Grabbing up the hose, Brennan turned on the faucet to full blast and depressed the lever. He nailed the man in the back with the hard spray of the water. The man turned, enraged, and Mama ordered Brennan to go back into the house.
“Get the hell out of here! Get the hell out of here!” Brennan yelled. His voice broke from a man’s to a boy’s, and he screamed in frustration. He turned the flow to the open window of the man’s car. The breeze flicked drops back into Brennan’s face.
That gave him the idea to move the stream to the man’s mouth as a stopper to his shouting. The man shielded his face and tried to come onto the grass, Brennan moving the spray to his groin and making him dash back. Then Brennan turned the hose on the women and children on the sidewalk and street, screaming incoherently at them. Curses rained down upon him but they did not hurt, not like the true rain pounding nails into their legs and stomachs and faces. The old woman fell when getting up from her chair and no one stopped to help.

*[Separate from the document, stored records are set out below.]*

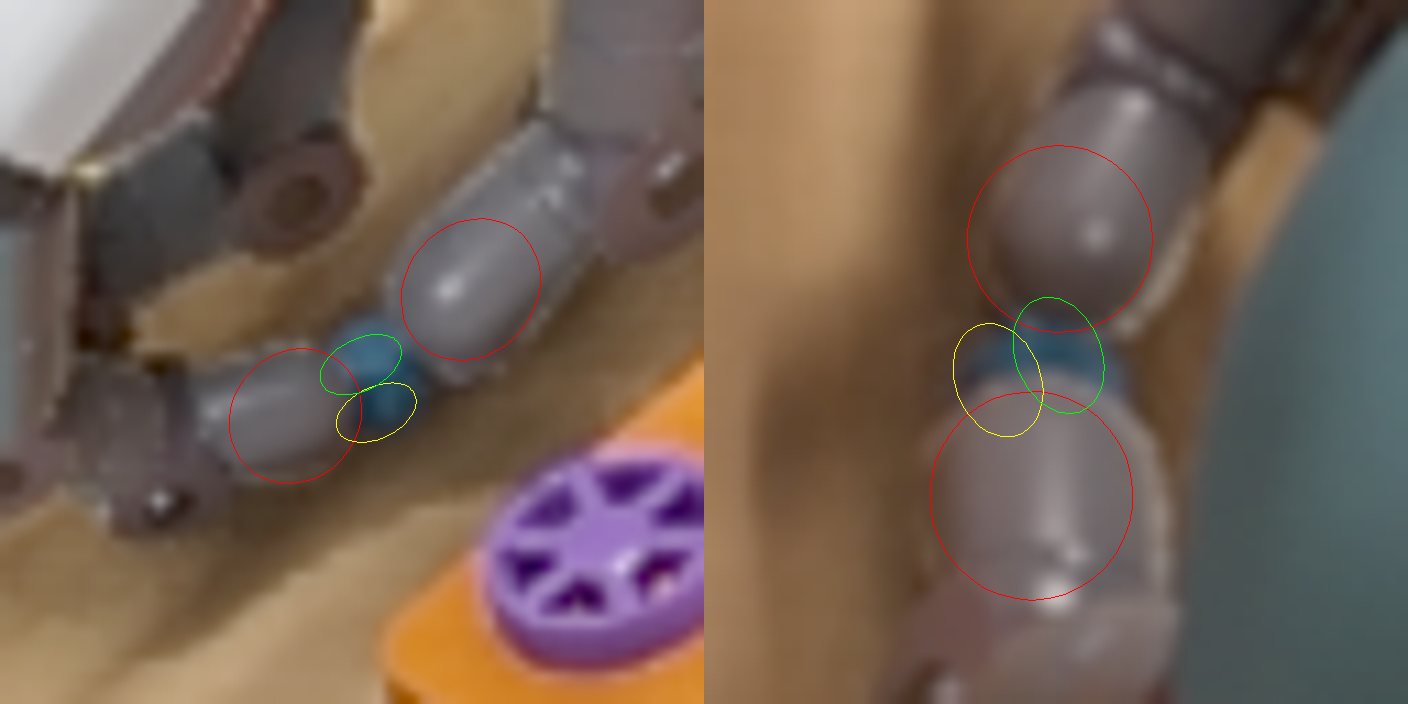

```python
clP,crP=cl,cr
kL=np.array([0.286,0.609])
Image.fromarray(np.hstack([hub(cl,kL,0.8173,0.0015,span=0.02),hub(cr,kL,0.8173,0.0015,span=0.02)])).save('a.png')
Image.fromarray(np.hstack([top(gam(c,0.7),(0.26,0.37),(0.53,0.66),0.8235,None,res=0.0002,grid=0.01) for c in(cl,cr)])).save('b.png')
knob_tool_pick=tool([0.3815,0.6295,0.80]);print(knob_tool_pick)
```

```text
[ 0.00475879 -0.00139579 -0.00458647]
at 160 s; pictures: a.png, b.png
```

He sprayed her as she scrabbled on all fours to escape. Backpacks and drums and a purse forgotten, the women and children scattered.
He hadn’t felt angry while watching them through the day. He felt very little, but it was building all along with every prayer and sign, every tap of a drum. Brennan had not known this but now he felt it. To bother his family that did nothing but go to work and school and church! To make him a monster when the monsters were those four thugs running away with Brennan’s money! To tell every man, woman, and child passing by that a zombie lived here! When Mama had cried to the television cameras of her lost son last December, the neighbors brought over food and told reporters of the nice boy he was, even though they didn’t really know him. When Brennan came back with Sombra C, they evanesced. And now it was not enough to ignore him and call their children inside when he appeared. Now they turned his home into a circus!

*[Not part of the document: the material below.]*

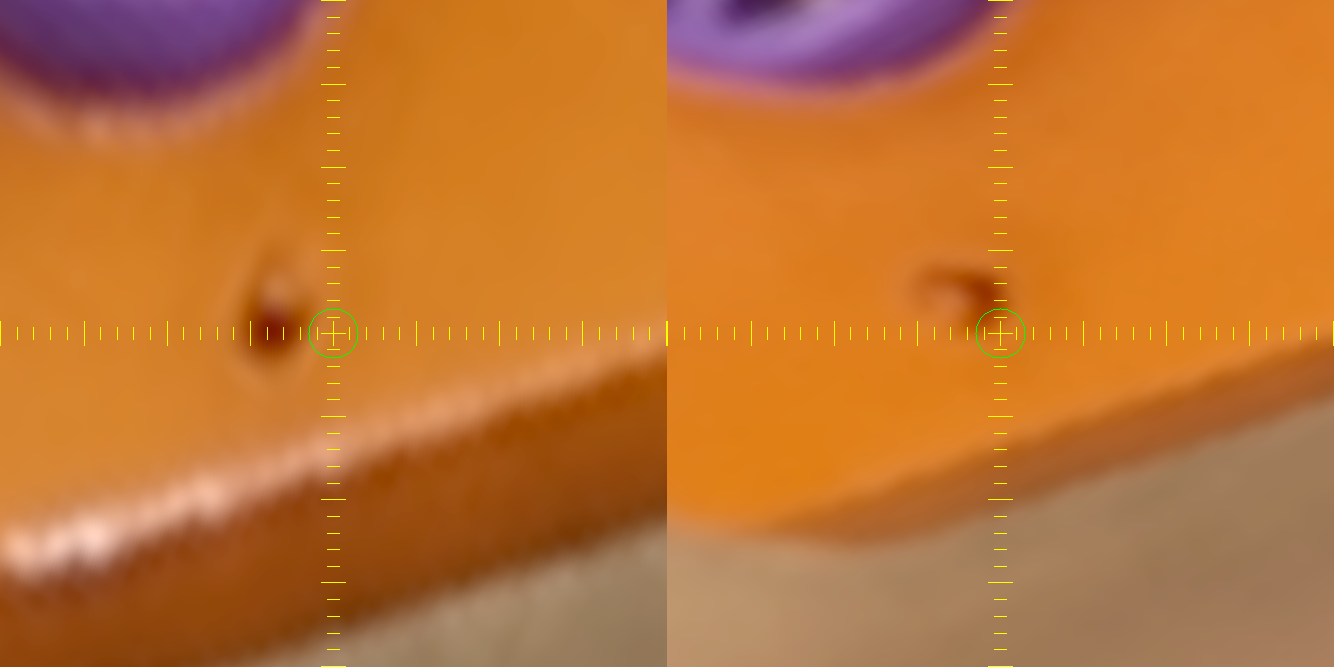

The man advanced and Brennan sprayed him again viciously, drawing a line from his face to his groin, and then his ear when the guy came sideways. Mama was back at her truck, laying on the horn, and sirens were coming. The man heard the wailing as Brennan did, and ran to his car to drive away. He cursed that it was wet inside.

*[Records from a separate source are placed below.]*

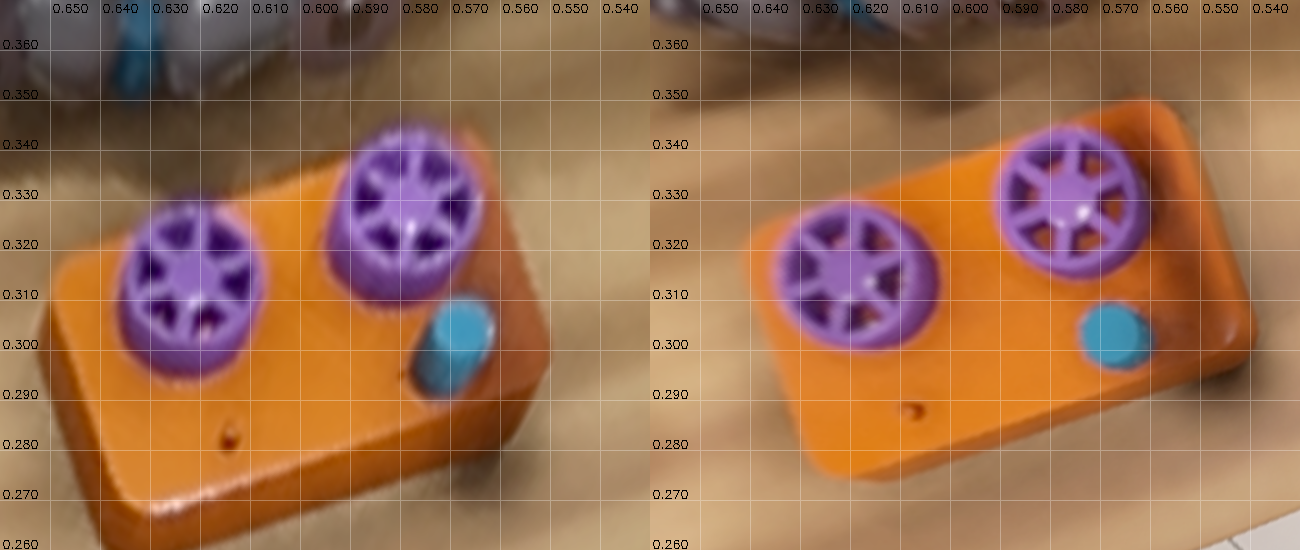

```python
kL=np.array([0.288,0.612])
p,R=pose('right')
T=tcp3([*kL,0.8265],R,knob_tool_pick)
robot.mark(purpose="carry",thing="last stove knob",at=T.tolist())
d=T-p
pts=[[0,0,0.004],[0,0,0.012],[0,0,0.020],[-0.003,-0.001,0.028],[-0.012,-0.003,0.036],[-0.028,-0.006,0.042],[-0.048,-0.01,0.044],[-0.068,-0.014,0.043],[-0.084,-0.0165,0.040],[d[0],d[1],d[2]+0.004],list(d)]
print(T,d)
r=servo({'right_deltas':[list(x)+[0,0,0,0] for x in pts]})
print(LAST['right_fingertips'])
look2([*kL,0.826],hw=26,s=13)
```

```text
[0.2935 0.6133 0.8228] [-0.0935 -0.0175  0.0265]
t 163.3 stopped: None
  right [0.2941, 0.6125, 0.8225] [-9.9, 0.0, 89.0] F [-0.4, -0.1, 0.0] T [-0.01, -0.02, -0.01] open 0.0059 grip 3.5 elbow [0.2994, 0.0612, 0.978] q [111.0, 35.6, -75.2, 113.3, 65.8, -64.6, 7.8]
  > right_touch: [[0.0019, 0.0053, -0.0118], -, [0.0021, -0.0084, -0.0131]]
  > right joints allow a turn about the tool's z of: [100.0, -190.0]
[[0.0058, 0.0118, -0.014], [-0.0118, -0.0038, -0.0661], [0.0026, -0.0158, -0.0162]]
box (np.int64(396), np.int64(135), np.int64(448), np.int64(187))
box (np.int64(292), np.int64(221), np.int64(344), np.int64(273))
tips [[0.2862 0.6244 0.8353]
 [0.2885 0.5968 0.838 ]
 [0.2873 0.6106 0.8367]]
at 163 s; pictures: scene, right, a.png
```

The women were on the sidewalk across the street now, swearing at Brennan and Mama while the children cried and pulled at their drippy clothes. Brennan sprayed the hose on the backpacks and purse left behind until they were soaked. The dropped drums were on the grass, which made them his property! So he stomped on them while Mama put the truck in the garage. The plastic crunched under his sneaker and he sprayed the purse through its open slit. It fell over from the hammering and a cell phone oozed out. He sprayed that until it tipped into the gutter and returned to filling the purse until it bubbled over with froth. A boy wailed with his mouth open in a fat circle, “My drum! My drum! Waaaaaah!”
Then Mama’s arms locked Brennan’s down and the hose fell from his fingers. He was crying and screaming, still stamping on a destroyed drum and the lever snapping back to plug the water hissing over the grass. Every invective he knew in two languages he hurled across the road. They were bitches, they were putas, their children were ugly and retarded, and their men humped the family dogs. Saliva sprayed from his lips as he swore and thrashed in his mother’s grip. Mama said, “Brennan! Brennan Ciervo!” and then, “Brennan Ciervo Ortega!”
A squad car turned the corner and drew to a stop. Mama turned Brennan around and forced him to sit on the porch. She got to the cop before the women did and exploded. Remaining obediently on the steps, Brennan wiped his nose as a woman crept back to retrieve her purse. Then she was shouting about her ruined phone and a second squad car pulled up.
“Arrest him for assault! Arrest him!” the women demanded. Mama demanded that they be arrested for harassment and littering, and that her son could not even water the lawn in peace! It ended with no one being arrested, the cops telling the women to disperse and everyone go home.
Mama’s hands in the kitchen were angry during the preparation of dinner, Brennan at the table listening to clangs and thunks. Once Mama said, “Almost sixteen! That is how old you are to have your first tantrum. I should wash out your mouth with soap.”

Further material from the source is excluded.